Constructions of Binary Cross Z-Complementary Pairs With Large CZC Ratio

Cross Z-complementary pairs (CZCPs) are a special kind of Z-complementary pairs (ZCPs) having zero autocorrelation sums around the in-phase position and end-shift position, also having zero cross-correlation sums around the end-shift position. It can be utilized as a key component in designing optimal training sequences for broadband spatial modulation (SM) systems over frequency selective channels. In this paper, we focus on designing new CZCPs with large cross Z-complementary ratio $(\mathrm{CZC}_{\mathrm{ratio}})$ by exploring two promising approaches. The first one of CZCPs via properly cascading sequences from a Golay complementary pair (GCP). The proposed construction leads to $(28L,13L)-\mathrm{CZCPs}$, $(28L,13L+\frac{L}{2})-\mathrm{CZCPs}$ and $(30L,13L-1)-\mathrm{CZCPs}$, where $L$ is the length of a binary GCP. Besides, we emphasize that, our proposed CZCPs have the largest $\mathrm{CZC}_{\mathrm{ratio}}=\frac{27}{28}$, compared with known CZCPs but no-perfect CZCPs in the literature.
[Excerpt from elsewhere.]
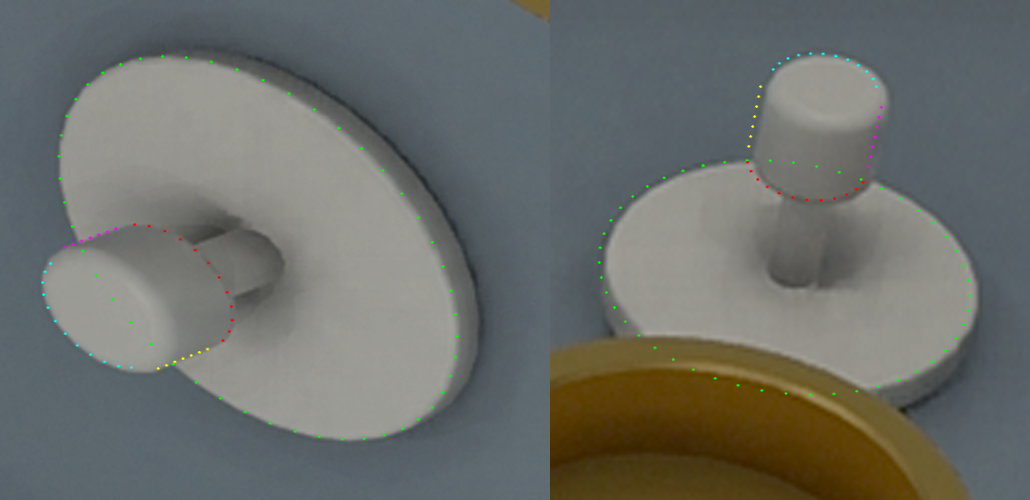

Specially, we proposed optimal binary CZCPs with $(28,13)-\mathrm{CZCP}$ and $(56,27)-\mathrm{CZCP}$. The second one of CZCPs based on Boolean functions (BFs), and the construction of CZCPs have the largest $\mathrm{CZC}_{\mathrm{ratio}}=\frac{13}{14}$, compared with known CZCPs but no-perfect CZCPs in the literature.